Khan A R, Williams K A, Boggs J M, Deber C M
Division of Biochemistry Research, Hospital for Sick Children, Toronto, Ontario, Canada.
Biochemistry. 1995 Sep 26;34(38):12388-97. doi: 10.1021/bi00038a036.
The filamentous bacteriophage major coat protein occurs as a membrane-spanning assembly intermediate prior to incorporation into the lipid-free virion. To gain insight into how this small, multifunctional protein is able to be stably incorporated into both of these distinct environments, the reactive sulfhydryl group of IKe and M13 coat protein Cys mutants was exploited to probe the mobility and environment of this residue at several loci within the hydrophobic domain of these proteins. IKe mutants P30C, G39C, and G39C-V36A and M13 mutant Y24C-V31A, each previously obtained from randomized mutagenesis, were characterized in the intact virion, the intermediate spheroidal S-form, and in membrane-mimetic sodium dodecyl sulfate (SDS) micelles. The accessibility of the Cys sulfhydryl in the virion was examined by reaction with [14C]iodoacetamide (14C-IAN) and other alkylating agents. The IKe mutants G39C and G39C-V36A were found to be the most reactive with 14C-IAN and thus the most accessible, although this accessibility was subject to strict steric constraints since only the smallest sulfhydryl-specific alkylating agents were able to modify the Cys39 locus. The spin probe proxyliodoacetamide (PIAN) was used to characterize Cys side chain mobility by electron paramagnetic resonance (EPR) spectroscopy. The M13 mutant Y24C-V31A Cys side chain in the phage was observed to be the most mobile, with slightly less mobility for IKe mutant P30C and considerably less for G39C mutants. The SDS micelle-bound forms of the Cys mutants all exhibited enhanced side chain mobility compared to the virion form, with the extent of mobility dependent upon the specific location of the Cys residue.
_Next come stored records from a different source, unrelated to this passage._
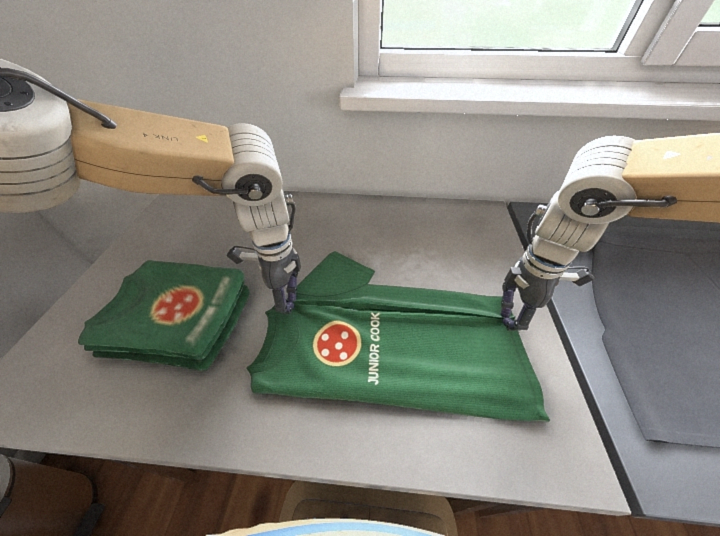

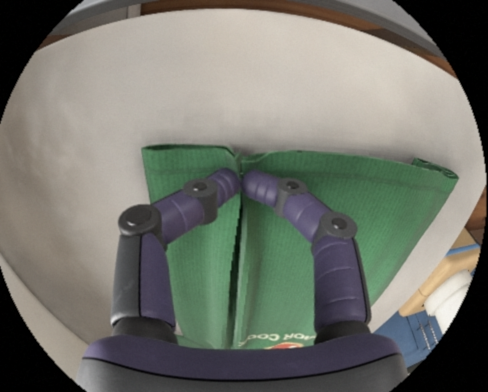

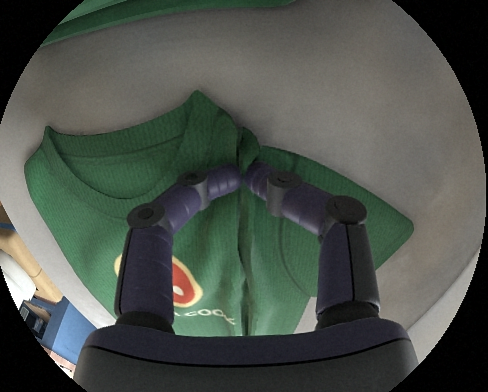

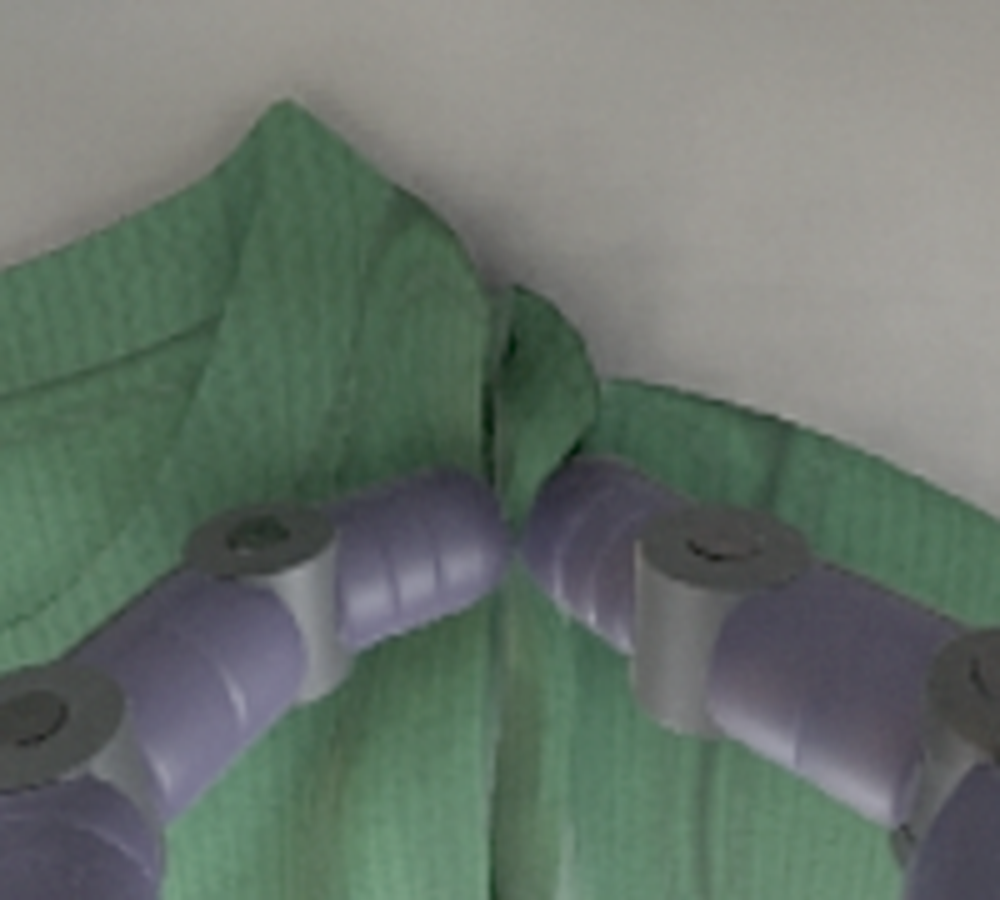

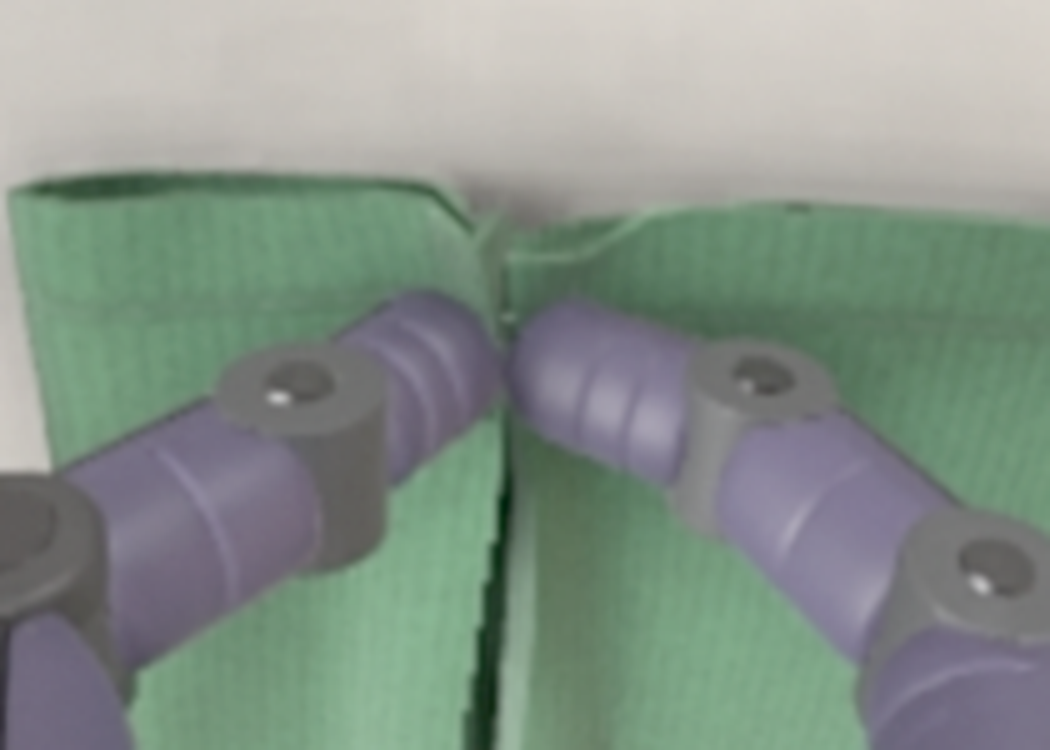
EPR and fluorescence quenching results show that the Cys side chain in the Y24C-V31A S-form is largely immobilized and inaccessible in comparison to the virion and micelle-solubilized forms. The overall results are interpreted in terms of the structural changes accompanying disassembly and insertion of the coat protein into the Escherichia coli inner membrane.
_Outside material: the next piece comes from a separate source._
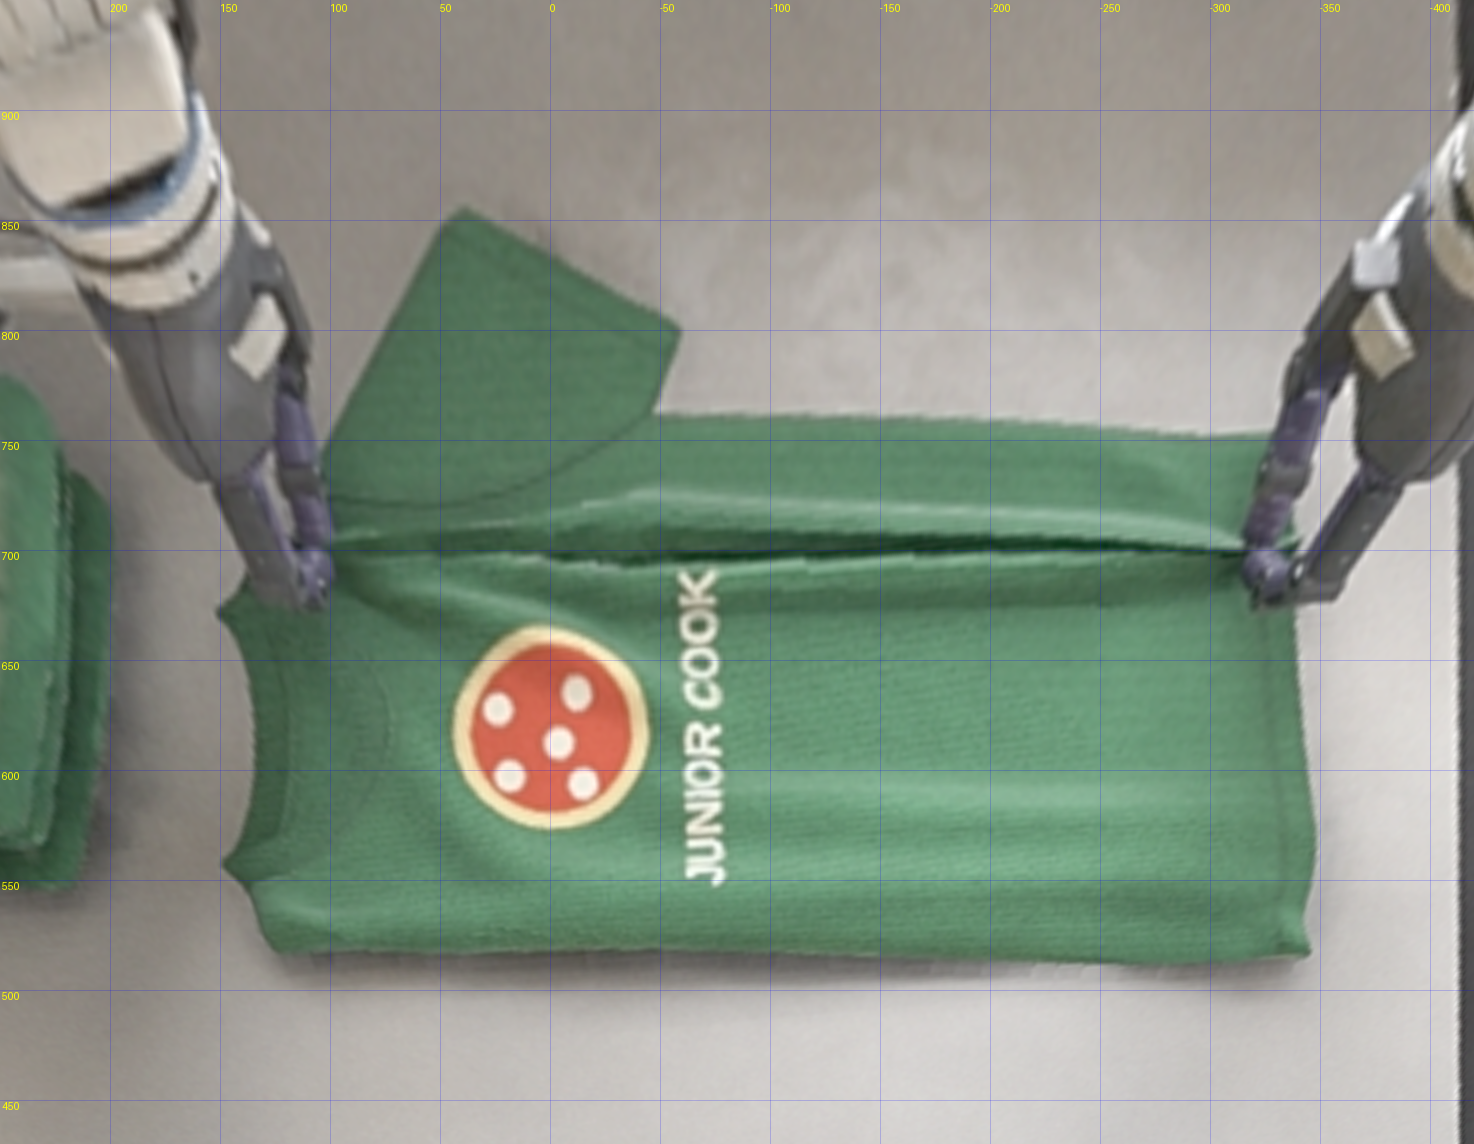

丝状噬菌体主要衣壳蛋白在整合到无脂病毒粒子之前,以跨膜组装中间体的形式存在。为深入了解这种小的多功能蛋白如何能够稳定地整合到这两种不同的环境中,利用IKe和M13衣壳蛋白半胱氨酸突变体的反应性巯基来探测该残基在这些蛋白疏水结构域内几个位点的流动性和环境。IKe突变体P30C、G39C和G39C-V36A以及M13突变体Y24C-V31A,每个都是先前通过随机诱变获得的,在完整病毒粒子、中间球状S型以及膜模拟十二烷基硫酸钠(SDS)胶束中进行了表征。通过与[14C]碘乙酰胺(14C-IAN)和其他烷基化剂反应,检测病毒粒子中半胱氨酸巯基的可及性。发现IKe突变体G39C和G39C-V36A与十四碳碘乙酰胺反应性最强,因此最易接近,不过这种可及性受到严格的空间限制,因为只有最小的巯基特异性烷基化剂能够修饰Cys39位点。自旋探针碘代丙酰胺(PIAN)用于通过电子顺磁共振(EPR)光谱表征半胱氨酸侧链的流动性。观察到噬菌体中的M13突变体Y24C-VI31A半胱氨酸侧链流动性最强,IKe突变体P30C的流动性稍低,G39C突变体的流动性则低得多。与病毒粒子形式相比,半胱氨酸突变体的SDS胶束结合形式均表现出增强的侧链流动性,流动性程度取决于半胱氨酸残基的具体位置。EPR和荧光猝灭结果表明,与病毒粒子和胶束溶解形式相比,Y24C-V31A S型中的半胱氨酸侧链在很大程度上固定不动且难以接近。根据衣壳蛋白拆卸和插入大肠杆菌内膜时伴随的结构变化对总体结果进行了解释。